Come per tutti i ragazzini, le grandi imprese, il coraggio, la determinazione,
l'impugnare una pistola in pieno giorno e andare all'attacco, richiedevano
sempre un uomo grande e grosso, un eroe alto e massaccio, senza paura e pronto a
scattare al minimo pericolo. Invece, Giovanni Pesce, medaglia d'oro della
Resistenza, comandante dei Gap - i gruppi patriottici che attaccavano i nazisti
e i repubblichini tra la gente, per strada, sul tram o in treno - era piccolino,
tranquillo, silenzioso. Insomma, non parlava mai più del necessario e quando lo
faceva erano parole senza ostentazione, protervia o sciocche vanterie. Quando lo
aveva visto la prima volta, da ragazzo appunto, ero quasi rimasto deluso. Poi,
con il trascorrere degli anni, avevo capito e , in più di una occasione mi ero
fermato a chiacchierare con lui a lungo, nella speranza di capirne fino in fondo
la mente, il cuore, le scelte, la paura e la tragedia: quella di dovere sparare
a qualcuno, per strada, senza battere ciglio.

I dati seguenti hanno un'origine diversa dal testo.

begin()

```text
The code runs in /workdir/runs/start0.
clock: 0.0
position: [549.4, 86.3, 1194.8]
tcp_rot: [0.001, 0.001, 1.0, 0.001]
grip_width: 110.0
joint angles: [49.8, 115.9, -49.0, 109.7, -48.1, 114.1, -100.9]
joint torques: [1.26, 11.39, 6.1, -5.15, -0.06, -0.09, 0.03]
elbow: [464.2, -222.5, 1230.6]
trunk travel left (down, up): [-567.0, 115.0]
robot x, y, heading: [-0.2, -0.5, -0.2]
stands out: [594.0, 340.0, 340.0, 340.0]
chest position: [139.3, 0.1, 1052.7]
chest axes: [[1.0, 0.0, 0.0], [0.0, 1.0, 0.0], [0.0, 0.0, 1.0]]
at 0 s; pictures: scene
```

L'altra notte Giovanni Pesce, nome di battaglia «Visone», è morto a casa sua, a
Milano, assistito dalla moglie Onorina, nome di battaglia «Sandra», la cara
staffetta che, nel 1943, era l'unica a poterlo avvicinare per consegnare gli
ultimi ordini del Comitato di Liberazione nazionale e della direzione del Pci.
Già, perché il più famoso gappista d'Italia era comunista e veniva da una
famiglia antifascista abituata al lavoro e alla sofferenza.

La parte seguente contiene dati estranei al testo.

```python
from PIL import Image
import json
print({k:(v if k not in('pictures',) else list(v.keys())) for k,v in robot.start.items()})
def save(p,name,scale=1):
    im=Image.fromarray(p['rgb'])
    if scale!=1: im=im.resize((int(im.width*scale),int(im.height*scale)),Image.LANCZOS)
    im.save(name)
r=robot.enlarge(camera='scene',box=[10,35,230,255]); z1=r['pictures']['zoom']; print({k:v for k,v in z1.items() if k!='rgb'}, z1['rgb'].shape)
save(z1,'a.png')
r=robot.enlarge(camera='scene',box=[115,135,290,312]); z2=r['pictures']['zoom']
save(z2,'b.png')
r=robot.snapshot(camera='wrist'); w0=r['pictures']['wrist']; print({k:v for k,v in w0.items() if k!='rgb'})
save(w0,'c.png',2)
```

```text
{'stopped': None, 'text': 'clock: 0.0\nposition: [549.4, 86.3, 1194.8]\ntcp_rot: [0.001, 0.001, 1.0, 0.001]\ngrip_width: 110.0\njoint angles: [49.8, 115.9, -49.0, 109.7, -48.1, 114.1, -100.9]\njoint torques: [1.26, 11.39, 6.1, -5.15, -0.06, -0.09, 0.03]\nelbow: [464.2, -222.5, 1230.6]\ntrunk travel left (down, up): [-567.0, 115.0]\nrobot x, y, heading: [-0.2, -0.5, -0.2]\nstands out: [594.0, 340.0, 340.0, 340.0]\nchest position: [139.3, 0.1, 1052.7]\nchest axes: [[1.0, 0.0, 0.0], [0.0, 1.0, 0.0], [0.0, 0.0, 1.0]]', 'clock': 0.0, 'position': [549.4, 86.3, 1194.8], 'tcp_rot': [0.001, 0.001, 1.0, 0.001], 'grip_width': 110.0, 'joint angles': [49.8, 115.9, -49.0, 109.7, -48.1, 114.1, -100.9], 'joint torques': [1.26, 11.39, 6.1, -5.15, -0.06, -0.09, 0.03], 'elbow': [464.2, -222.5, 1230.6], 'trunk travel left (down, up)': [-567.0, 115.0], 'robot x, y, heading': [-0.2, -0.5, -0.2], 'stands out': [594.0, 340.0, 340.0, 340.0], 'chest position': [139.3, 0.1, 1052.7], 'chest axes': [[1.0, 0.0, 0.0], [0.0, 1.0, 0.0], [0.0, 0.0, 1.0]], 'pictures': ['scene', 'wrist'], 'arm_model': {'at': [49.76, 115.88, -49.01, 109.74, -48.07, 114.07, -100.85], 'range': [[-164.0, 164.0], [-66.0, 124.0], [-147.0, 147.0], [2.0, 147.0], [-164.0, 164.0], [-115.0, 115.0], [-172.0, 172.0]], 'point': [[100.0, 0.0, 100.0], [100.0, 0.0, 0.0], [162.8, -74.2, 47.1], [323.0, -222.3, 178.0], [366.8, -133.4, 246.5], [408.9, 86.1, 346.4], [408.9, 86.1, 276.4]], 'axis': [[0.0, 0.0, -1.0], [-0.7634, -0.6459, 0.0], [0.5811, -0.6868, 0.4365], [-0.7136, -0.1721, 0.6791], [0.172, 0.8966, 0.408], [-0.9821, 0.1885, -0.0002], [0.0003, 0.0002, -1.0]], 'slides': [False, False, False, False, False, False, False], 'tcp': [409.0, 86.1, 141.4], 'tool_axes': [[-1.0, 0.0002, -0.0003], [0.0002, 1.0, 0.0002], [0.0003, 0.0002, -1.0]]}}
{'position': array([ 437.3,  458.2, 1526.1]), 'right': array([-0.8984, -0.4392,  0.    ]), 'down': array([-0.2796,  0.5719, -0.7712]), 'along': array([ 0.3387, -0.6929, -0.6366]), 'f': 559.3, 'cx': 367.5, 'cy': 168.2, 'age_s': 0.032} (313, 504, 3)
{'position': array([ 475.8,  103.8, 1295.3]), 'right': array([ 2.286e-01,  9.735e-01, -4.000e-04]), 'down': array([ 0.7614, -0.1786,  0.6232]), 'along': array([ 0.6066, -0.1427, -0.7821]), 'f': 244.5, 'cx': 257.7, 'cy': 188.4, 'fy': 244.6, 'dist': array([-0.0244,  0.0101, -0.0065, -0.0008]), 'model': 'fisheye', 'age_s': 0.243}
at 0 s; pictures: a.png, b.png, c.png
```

La biografia di Giovanni ha dell'incredibile. Quando lui raccontava di quella
sua vita complicata e diversa dal solito, potevi stare ore ad ascoltarlo. Era
nato nel 1918 a Visone D'Acqui, in provincia di Alessandria. Il padre, presto,
molto presto, era stato costretto ad andarsene da casa e ad emigrare in Francia
con tutta la famiglia. I fascisti non davano tregua. Erano finiti in un paesetto
con le miniere e Giovanni, nella piccola vineria aperta dal padre, trascorreva
ore e ore con «musi neri». A volte, qualcuno finiva lo stipendio cercando di
soffocare nel bere la miseria e la nostalgia. Ecco Pesce, ascoltava sempre quei
minatori e da loro imparava e capiva. Poi, anche lui, a quattordici anni, era
finito giù nelle gallerie per quattro soldi.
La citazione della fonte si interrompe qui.